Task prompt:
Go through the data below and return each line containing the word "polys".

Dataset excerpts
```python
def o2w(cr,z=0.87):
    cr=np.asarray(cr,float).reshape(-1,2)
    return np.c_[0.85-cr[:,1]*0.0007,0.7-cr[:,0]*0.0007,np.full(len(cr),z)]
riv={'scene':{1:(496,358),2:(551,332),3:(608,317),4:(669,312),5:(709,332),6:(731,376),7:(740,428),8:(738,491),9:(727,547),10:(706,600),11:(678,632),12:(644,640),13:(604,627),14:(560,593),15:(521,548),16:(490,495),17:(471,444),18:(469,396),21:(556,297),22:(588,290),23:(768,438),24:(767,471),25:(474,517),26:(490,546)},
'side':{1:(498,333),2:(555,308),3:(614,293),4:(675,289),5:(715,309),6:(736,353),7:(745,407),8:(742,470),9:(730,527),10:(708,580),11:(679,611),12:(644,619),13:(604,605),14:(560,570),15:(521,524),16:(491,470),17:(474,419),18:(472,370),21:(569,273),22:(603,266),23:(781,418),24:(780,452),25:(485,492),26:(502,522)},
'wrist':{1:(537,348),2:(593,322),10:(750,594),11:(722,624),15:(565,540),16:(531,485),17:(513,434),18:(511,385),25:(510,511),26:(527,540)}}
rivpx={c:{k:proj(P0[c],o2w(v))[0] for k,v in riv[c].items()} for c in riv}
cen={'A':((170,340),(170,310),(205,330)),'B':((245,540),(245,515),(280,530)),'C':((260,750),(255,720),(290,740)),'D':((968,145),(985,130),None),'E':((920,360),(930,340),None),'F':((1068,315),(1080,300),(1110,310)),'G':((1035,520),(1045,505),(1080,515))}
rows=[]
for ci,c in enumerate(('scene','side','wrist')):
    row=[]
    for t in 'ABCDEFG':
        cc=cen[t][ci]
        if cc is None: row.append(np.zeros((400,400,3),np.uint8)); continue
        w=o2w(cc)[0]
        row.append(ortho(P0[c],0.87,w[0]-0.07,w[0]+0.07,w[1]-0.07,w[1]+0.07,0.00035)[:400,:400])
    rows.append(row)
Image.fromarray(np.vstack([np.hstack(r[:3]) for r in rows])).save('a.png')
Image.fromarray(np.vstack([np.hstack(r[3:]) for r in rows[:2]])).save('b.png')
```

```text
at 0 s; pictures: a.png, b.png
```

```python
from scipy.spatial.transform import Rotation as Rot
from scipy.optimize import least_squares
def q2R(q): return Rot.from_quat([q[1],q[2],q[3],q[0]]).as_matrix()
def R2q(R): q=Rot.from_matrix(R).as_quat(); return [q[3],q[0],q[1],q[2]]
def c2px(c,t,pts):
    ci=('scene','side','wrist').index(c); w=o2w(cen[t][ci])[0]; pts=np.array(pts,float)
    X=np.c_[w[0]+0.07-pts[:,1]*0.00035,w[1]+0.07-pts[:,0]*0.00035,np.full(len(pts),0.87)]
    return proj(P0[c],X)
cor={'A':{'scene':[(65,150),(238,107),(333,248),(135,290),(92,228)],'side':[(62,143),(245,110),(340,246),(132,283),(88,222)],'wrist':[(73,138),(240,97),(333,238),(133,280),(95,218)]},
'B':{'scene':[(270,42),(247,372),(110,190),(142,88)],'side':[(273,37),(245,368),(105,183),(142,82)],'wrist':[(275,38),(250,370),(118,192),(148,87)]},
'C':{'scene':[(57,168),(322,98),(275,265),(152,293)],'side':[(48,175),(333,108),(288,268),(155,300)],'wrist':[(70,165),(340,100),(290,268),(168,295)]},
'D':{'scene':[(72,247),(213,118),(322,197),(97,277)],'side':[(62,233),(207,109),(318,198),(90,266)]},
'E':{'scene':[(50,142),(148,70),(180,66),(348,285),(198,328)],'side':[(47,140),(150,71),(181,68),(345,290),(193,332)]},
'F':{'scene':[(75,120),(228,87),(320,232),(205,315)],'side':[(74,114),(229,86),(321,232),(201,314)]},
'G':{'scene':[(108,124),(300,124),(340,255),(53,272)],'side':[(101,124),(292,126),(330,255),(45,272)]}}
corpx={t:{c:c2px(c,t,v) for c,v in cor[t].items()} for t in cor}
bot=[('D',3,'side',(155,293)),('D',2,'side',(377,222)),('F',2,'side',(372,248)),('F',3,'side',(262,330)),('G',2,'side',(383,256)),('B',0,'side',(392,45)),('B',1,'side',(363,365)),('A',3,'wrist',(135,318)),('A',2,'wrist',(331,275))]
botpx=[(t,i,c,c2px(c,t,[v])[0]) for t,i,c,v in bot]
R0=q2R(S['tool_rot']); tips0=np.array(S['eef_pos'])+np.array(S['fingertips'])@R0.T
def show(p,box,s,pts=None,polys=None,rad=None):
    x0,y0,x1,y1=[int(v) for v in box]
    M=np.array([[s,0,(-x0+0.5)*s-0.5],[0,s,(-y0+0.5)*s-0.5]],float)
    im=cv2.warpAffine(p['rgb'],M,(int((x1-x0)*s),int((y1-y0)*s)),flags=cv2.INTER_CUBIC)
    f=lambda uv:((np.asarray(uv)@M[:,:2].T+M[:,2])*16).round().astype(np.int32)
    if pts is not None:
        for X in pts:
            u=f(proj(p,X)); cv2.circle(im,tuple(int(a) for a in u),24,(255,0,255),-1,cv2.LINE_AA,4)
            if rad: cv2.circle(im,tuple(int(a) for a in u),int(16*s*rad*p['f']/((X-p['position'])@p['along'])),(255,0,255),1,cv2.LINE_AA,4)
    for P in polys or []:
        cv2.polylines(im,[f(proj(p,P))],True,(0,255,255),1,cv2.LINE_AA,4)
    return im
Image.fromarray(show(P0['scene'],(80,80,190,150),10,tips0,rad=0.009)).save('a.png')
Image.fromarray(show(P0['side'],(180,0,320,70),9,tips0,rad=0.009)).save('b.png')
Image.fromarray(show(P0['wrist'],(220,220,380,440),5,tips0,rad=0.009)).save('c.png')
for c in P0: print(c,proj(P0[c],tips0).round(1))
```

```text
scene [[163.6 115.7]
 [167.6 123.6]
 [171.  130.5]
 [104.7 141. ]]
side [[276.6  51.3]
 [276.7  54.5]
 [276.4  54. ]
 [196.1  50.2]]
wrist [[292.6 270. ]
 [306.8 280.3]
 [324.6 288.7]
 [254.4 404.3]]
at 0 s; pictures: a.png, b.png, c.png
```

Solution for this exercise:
def show(p,box,s,pts=None,polys=None,rad=None):
    for P in polys or []:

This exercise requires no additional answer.